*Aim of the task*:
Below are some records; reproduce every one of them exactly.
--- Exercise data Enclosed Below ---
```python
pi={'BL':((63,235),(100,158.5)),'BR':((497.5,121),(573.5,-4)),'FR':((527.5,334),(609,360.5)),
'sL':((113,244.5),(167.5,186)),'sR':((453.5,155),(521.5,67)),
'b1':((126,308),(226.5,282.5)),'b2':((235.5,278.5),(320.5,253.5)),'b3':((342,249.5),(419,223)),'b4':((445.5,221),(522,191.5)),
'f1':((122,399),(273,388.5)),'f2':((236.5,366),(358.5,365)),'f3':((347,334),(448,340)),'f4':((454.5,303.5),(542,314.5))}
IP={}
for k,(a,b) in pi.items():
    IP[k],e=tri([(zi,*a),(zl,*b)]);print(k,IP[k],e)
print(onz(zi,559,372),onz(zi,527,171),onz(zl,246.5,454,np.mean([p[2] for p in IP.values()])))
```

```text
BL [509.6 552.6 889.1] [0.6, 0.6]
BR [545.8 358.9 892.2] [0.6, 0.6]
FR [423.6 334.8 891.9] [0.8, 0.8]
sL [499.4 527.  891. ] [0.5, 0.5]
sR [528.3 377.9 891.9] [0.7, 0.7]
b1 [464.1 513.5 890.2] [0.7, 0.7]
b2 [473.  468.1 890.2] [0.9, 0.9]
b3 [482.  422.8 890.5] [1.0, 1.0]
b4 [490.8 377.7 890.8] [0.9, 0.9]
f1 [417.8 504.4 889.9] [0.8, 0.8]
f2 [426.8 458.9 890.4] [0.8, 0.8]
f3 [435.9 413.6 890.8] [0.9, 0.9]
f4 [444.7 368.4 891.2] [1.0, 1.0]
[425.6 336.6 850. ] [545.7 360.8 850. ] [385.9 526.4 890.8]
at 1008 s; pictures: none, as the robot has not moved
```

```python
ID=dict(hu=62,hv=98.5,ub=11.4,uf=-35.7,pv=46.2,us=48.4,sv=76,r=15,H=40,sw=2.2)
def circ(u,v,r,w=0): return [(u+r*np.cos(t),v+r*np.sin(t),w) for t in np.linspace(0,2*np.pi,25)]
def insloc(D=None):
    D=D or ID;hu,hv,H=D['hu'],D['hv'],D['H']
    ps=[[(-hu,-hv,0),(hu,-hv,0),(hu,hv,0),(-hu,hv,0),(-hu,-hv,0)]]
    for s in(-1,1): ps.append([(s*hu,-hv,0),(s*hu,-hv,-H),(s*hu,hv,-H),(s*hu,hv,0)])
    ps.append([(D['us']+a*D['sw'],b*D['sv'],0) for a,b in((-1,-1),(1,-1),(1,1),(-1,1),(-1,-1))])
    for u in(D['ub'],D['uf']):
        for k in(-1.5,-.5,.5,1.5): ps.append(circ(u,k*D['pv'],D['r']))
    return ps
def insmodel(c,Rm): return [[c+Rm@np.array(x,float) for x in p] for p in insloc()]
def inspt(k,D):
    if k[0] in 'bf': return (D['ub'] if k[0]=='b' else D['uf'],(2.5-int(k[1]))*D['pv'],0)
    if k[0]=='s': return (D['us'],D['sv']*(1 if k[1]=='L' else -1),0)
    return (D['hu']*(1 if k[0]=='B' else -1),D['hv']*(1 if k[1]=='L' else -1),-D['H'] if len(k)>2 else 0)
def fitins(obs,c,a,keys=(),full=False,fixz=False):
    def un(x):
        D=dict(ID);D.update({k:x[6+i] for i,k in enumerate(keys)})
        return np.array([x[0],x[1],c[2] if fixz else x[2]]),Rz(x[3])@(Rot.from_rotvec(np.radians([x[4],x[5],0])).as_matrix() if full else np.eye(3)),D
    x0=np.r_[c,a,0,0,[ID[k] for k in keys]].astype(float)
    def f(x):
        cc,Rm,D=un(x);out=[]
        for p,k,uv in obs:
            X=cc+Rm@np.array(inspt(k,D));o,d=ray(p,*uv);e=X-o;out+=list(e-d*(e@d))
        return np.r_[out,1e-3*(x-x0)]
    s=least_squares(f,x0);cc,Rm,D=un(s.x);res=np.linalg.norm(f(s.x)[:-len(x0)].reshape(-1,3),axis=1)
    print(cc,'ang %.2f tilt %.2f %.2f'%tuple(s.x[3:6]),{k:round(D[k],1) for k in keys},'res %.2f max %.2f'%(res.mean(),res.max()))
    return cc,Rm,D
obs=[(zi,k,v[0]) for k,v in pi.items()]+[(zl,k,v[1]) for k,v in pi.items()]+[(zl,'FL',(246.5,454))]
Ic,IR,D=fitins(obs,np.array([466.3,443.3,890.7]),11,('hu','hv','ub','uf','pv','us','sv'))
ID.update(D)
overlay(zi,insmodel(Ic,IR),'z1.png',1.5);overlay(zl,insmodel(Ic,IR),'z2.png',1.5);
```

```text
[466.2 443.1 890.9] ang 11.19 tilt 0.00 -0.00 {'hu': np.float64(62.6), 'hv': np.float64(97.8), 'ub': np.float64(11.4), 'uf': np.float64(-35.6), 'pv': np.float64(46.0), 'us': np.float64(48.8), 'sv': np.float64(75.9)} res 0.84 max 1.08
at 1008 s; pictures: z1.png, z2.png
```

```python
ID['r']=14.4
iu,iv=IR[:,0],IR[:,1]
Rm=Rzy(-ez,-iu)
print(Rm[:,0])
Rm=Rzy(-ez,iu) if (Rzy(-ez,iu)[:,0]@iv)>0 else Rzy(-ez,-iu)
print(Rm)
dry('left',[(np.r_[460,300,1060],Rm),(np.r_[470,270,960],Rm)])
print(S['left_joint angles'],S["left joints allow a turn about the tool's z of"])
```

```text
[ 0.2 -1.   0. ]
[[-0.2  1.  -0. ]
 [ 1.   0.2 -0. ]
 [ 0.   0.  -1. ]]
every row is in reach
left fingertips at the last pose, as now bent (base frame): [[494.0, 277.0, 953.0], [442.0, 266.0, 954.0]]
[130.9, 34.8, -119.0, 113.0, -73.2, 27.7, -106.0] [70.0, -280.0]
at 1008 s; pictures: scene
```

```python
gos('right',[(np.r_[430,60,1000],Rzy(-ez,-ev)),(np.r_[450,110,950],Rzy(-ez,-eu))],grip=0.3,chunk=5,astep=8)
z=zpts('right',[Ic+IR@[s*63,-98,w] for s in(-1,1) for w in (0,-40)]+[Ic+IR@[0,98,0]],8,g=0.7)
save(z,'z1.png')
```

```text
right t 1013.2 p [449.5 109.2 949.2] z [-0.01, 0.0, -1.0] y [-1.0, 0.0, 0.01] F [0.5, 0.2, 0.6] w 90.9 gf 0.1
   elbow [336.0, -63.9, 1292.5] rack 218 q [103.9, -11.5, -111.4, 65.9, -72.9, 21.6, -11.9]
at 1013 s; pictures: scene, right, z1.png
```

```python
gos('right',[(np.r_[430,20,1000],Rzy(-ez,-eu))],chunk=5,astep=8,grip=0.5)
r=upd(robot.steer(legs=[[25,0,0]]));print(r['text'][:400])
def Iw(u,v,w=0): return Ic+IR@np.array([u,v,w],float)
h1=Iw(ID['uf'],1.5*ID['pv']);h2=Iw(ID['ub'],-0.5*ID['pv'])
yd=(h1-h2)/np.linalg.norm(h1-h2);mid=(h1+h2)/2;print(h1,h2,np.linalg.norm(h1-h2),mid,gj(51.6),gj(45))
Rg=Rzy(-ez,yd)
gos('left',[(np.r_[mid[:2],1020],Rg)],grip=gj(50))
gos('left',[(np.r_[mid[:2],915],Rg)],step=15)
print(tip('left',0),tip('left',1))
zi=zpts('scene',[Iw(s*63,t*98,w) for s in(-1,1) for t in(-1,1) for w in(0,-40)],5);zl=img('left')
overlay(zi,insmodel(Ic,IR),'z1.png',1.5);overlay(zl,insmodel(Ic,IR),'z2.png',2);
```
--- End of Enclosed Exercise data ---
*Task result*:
```python
pi={'BL':((63,235),(100,158.5)),'BR':((497.5,121),(573.5,-4)),'FR':((527.5,334),(609,360.5)),
'sL':((113,244.5),(167.5,186)),'sR':((453.5,155),(521.5,67)),
'b1':((126,308),(226.5,282.5)),'b2':((235.5,278.5),(320.5,253.5)),'b3':((342,249.5),(419,223)),'b4':((445.5,221),(522,191.5)),
'f1':((122,399),(273,388.5)),'f2':((236.5,366),(358.5,365)),'f3':((347,334),(448,340)),'f4':((454.5,303.5),(542,314.5))}
IP={}
for k,(a,b) in pi.items():
    IP[k],e=tri([(zi,*a),(zl,*b)]);print(k,IP[k],e)
print(onz(zi,559,372),onz(zi,527,171),onz(zl,246.5,454,np.mean([p[2] for p in IP.values()])))
```

```text
BL [509.6 552.6 889.1] [0.6, 0.6]
BR [545.8 358.9 892.2] [0.6, 0.6]
FR [423.6 334.8 891.9] [0.8, 0.8]
sL [499.4 527.  891. ] [0.5, 0.5]
sR [528.3 377.9 891.9] [0.7, 0.7]
b1 [464.1 513.5 890.2] [0.7, 0.7]
b2 [473.  468.1 890.2] [0.9, 0.9]
b3 [482.  422.8 890.5] [1.0, 1.0]
b4 [490.8 377.7 890.8] [0.9, 0.9]
f1 [417.8 504.4 889.9] [0.8, 0.8]
f2 [426.8 458.9 890.4] [0.8, 0.8]
f3 [435.9 413.6 890.8] [0.9, 0.9]
f4 [444.7 368.4 891.2] [1.0, 1.0]
[425.6 336.6 850. ] [545.7 360.8 850. ] [385.9 526.4 890.8]
at 1008 s; pictures: none, as the robot has not moved
```

```python
ID=dict(hu=62,hv=98.5,ub=11.4,uf=-35.7,pv=46.2,us=48.4,sv=76,r=15,H=40,sw=2.2)
def circ(u,v,r,w=0): return [(u+r*np.cos(t),v+r*np.sin(t),w) for t in np.linspace(0,2*np.pi,25)]
def insloc(D=None):
    D=D or ID;hu,hv,H=D['hu'],D['hv'],D['H']
    ps=[[(-hu,-hv,0),(hu,-hv,0),(hu,hv,0),(-hu,hv,0),(-hu,-hv,0)]]
    for s in(-1,1): ps.append([(s*hu,-hv,0),(s*hu,-hv,-H),(s*hu,hv,-H),(s*hu,hv,0)])
    ps.append([(D['us']+a*D['sw'],b*D['sv'],0) for a,b in((-1,-1),(1,-1),(1,1),(-1,1),(-1,-1))])
    for u in(D['ub'],D['uf']):
        for k in(-1.5,-.5,.5,1.5): ps.append(circ(u,k*D['pv'],D['r']))
    return ps
def insmodel(c,Rm): return [[c+Rm@np.array(x,float) for x in p] for p in insloc()]
def inspt(k,D):
    if k[0] in 'bf': return (D['ub'] if k[0]=='b' else D['uf'],(2.5-int(k[1]))*D['pv'],0)
    if k[0]=='s': return (D['us'],D['sv']*(1 if k[1]=='L' else -1),0)
    return (D['hu']*(1 if k[0]=='B' else -1),D['hv']*(1 if k[1]=='L' else -1),-D['H'] if len(k)>2 else 0)
def fitins(obs,c,a,keys=(),full=False,fixz=False):
    def un(x):
        D=dict(ID);D.update({k:x[6+i] for i,k in enumerate(keys)})
        return np.array([x[0],x[1],c[2] if fixz else x[2]]),Rz(x[3])@(Rot.from_rotvec(np.radians([x[4],x[5],0])).as_matrix() if full else np.eye(3)),D
    x0=np.r_[c,a,0,0,[ID[k] for k in keys]].astype(float)
    def f(x):
        cc,Rm,D=un(x);out=[]
        for p,k,uv in obs:
            X=cc+Rm@np.array(inspt(k,D));o,d=ray(p,*uv);e=X-o;out+=list(e-d*(e@d))
        return np.r_[out,1e-3*(x-x0)]
    s=least_squares(f,x0);cc,Rm,D=un(s.x);res=np.linalg.norm(f(s.x)[:-len(x0)].reshape(-1,3),axis=1)
    print(cc,'ang %.2f tilt %.2f %.2f'%tuple(s.x[3:6]),{k:round(D[k],1) for k in keys},'res %.2f max %.2f'%(res.mean(),res.max()))
    return cc,Rm,D
obs=[(zi,k,v[0]) for k,v in pi.items()]+[(zl,k,v[1]) for k,v in pi.items()]+[(zl,'FL',(246.5,454))]
Ic,IR,D=fitins(obs,np.array([466.3,443.3,890.7]),11,('hu','hv','ub','uf','pv','us','sv'))
ID.update(D)
overlay(zi,insmodel(Ic,IR),'z1.png',1.5);overlay(zl,insmodel(Ic,IR),'z2.png',1.5);
```

```text
[466.2 443.1 890.9] ang 11.19 tilt 0.00 -0.00 {'hu': np.float64(62.6), 'hv': np.float64(97.8), 'ub': np.float64(11.4), 'uf': np.float64(-35.6), 'pv': np.float64(46.0), 'us': np.float64(48.8), 'sv': np.float64(75.9)} res 0.84 max 1.08
at 1008 s; pictures: z1.png, z2.png
```

```python
ID['r']=14.4
iu,iv=IR[:,0],IR[:,1]
Rm=Rzy(-ez,-iu)
print(Rm[:,0])
Rm=Rzy(-ez,iu) if (Rzy(-ez,iu)[:,0]@iv)>0 else Rzy(-ez,-iu)
print(Rm)
dry('left',[(np.r_[460,300,1060],Rm),(np.r_[470,270,960],Rm)])
print(S['left_joint angles'],S["left joints allow a turn about the tool's z of"])
```

```text
[ 0.2 -1.   0. ]
[[-0.2  1.  -0. ]
 [ 1.   0.2 -0. ]
 [ 0.   0.  -1. ]]
every row is in reach
left fingertips at the last pose, as now bent (base frame): [[494.0, 277.0, 953.0], [442.0, 266.0, 954.0]]
[130.9, 34.8, -119.0, 113.0, -73.2, 27.7, -106.0] [70.0, -280.0]
at 1008 s; pictures: scene
```

```python
gos('right',[(np.r_[430,60,1000],Rzy(-ez,-ev)),(np.r_[450,110,950],Rzy(-ez,-eu))],grip=0.3,chunk=5,astep=8)
z=zpts('right',[Ic+IR@[s*63,-98,w] for s in(-1,1) for w in (0,-40)]+[Ic+IR@[0,98,0]],8,g=0.7)
save(z,'z1.png')
```

```text
right t 1013.2 p [449.5 109.2 949.2] z [-0.01, 0.0, -1.0] y [-1.0, 0.0, 0.01] F [0.5, 0.2, 0.6] w 90.9 gf 0.1
   elbow [336.0, -63.9, 1292.5] rack 218 q [103.9, -11.5, -111.4, 65.9, -72.9, 21.6, -11.9]
at 1013 s; pictures: scene, right, z1.png
```

```python
gos('right',[(np.r_[430,20,1000],Rzy(-ez,-eu))],chunk=5,astep=8,grip=0.5)
r=upd(robot.steer(legs=[[25,0,0]]));print(r['text'][:400])
def Iw(u,v,w=0): return Ic+IR@np.array([u,v,w],float)
h1=Iw(ID['uf'],1.5*ID['pv']);h2=Iw(ID['ub'],-0.5*ID['pv'])
yd=(h1-h2)/np.linalg.norm(h1-h2);mid=(h1+h2)/2;print(h1,h2,np.linalg.norm(h1-h2),mid,gj(51.6),gj(45))
Rg=Rzy(-ez,yd)
gos('left',[(np.r_[mid[:2],1020],Rg)],grip=gj(50))
gos('left',[(np.r_[mid[:2],915],Rg)],step=15)
print(tip('left',0),tip('left',1))
zi=zpts('scene',[Iw(s*63,t*98,w) for s in(-1,1) for t in(-1,1) for w in(0,-40)],5);zl=img('left')
overlay(zi,insmodel(Ic,IR),'z1.png',1.5);overlay(zl,insmodel(Ic,IR),'z2.png',2);
```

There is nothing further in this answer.